“I can help you wash up,” Zac says without a single thread of shame at the brazen offer. “If you want.”
“I don’t think…” My lips part at images of Zac’s wet body next to mine in the water, the gentle way his fingers would sweep my skin like they did while looking after my ankle.
Zac drags his teeth over his lower lip, blinks down the length of my body. Shoulders rise and fall in one deep breath, and we might both be there. In that imaginary water, where my nails would dig into my palms, willing me to behave until we both finally snap and—
“No,” I say firmly, holding up a hand between us to drive the point home. My fingers are shaking and I hope he doesn’t notice. “You… you stay over there. Way over there. Far, far away. Over there.”
Smooth as ice, Mel.
Zac doesn’t have any trouble catching the drift of my alarm, and I wrench my eyes away the second I see his mouth shape into a playful smirk.
“Don’t look at me like that while you’re… dressed like that.”
“I’m practically fully clothed. Yet you seem to be blushing, Clover.”
Oh, not the nickname, too. What’s this guy playing at?
I limp away. “Don’t come back to camp until you’re fully dry and—and clothed. Withpantson. There’ll be no funny business at this campsite. Mark my words.”
He doesn’t say a word. No, he does me one worse.
Zac lets out this soft, husky laugh. And I pick up speed before I do something really stupid.
* * *
I keep myself preoccupied all day.
Take down Brooks’s storm-crumpled tent.

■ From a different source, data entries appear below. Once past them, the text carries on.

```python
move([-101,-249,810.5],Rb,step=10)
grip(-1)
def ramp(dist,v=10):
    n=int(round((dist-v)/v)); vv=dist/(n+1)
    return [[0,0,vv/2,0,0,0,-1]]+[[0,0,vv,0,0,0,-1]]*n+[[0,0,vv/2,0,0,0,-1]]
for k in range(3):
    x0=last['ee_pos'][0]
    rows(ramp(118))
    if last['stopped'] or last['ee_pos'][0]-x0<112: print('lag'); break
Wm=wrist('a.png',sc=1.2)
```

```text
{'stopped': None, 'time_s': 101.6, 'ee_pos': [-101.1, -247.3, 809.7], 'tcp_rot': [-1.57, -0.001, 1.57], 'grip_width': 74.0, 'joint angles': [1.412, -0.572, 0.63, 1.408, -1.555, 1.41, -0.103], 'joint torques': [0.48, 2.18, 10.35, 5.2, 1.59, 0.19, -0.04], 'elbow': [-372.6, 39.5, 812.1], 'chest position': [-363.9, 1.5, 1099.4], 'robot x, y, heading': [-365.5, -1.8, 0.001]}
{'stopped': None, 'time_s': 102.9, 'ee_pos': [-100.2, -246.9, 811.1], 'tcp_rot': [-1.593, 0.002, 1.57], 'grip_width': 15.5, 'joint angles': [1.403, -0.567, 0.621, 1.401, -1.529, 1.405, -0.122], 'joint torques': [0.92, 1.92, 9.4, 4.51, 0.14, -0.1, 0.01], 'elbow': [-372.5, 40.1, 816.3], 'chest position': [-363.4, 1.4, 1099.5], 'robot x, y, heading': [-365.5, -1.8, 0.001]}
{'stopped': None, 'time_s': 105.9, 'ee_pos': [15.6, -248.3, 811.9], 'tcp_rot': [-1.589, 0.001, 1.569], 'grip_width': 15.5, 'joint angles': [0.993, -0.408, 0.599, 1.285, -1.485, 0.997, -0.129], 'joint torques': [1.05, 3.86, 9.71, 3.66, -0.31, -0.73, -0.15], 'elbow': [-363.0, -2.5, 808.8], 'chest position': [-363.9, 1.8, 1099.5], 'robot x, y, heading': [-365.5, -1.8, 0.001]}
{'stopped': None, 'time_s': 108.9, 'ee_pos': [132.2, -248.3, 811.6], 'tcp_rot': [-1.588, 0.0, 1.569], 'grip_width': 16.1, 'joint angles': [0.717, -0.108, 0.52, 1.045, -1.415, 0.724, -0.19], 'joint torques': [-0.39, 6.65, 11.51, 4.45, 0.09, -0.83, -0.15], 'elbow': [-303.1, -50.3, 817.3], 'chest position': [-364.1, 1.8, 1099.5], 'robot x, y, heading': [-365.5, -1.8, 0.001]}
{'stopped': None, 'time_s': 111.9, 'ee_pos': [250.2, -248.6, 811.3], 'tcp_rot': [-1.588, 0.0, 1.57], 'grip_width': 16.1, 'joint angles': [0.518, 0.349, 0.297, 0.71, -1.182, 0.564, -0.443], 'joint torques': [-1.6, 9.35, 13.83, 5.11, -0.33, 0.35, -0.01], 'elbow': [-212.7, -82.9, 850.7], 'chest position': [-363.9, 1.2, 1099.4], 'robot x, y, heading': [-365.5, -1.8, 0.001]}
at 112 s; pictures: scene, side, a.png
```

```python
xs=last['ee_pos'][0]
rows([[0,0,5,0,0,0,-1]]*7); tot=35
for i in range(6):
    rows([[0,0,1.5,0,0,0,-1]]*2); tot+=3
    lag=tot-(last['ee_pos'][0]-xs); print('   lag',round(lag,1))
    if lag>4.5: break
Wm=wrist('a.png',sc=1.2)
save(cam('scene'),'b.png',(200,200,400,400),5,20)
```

Limp around gathering firewood only to realize that Zac was right when he said everything is still far too wet and mud-covered to manage a fire. I drag a canvas chair down to the lake so that I can stare out at the water, rather than at the man I’ve been avoiding.
If there’s one thing about him, it’s that Zac takes a hint. He gives me a wide berth as the sun moves through the sky. Whenever I chance a glance over my shoulder from the shore, I find him still in his own chair, poring over a massive binder in his lap. Muttering to himself, scribbling things down on a yellow legal pad of paper. He sounded stressed, talking about work last night. But he really looks it now as he obsesses over whatever’s in that binder.
Thing is, stressed Zac is my weakness.
It’s always been—it was how our four-leaf clover ritual got started in the first place. Zac walks around with all the confidence in the world. But those moments when that swagger slips… There’s something so painful, even now, seeing him like this. His face isn’t meant to look anxious. His smile is just too damn good to go without, even though I’ve barely seen it all weekend.
That’s what has me rising from my chair now. My ankle’s slowly improved throughout the day, but my steps are still unsteady as I head for the tent I dismounted earlier. I don’t look, but I can feel Zac’s eyes follow me as I cross the camp site.
“I’m bored,” I announce. I hear the sound of Zac’s binder falling shut. “I found this inflatable canoe by Brooks’s tent. I think I’ll take it out.”
“Are you inviting me to take a canoe ride with you?” Zac arches a dark eyebrow from where he sits.
You need a rebound. Quick and dirty—
Shut up, Summer.
“I suppose I could allow it,” I say briskly. “If you inflated it and did most of the rowing, of course.”
He rises from his chair and shrinks the gap between us. “Are you trying to punish me for catching you staring earlier?”
How does he make his eyes twinkle like that? The nerve of him.
“I was staring in horror. It was like spotting the loch ness monster, emerging from a bubbling swamp.”
A laugh bursts out of him, setting off those laugh lines around his eyes. “I don’t think so. You haven’t looked me in the eye all day.”
Zac tips his head, all six feet and God knows how many inches of him looming over me. Making me feel the kind of small he could easily toss around, manhandle in the most knee-buckling way.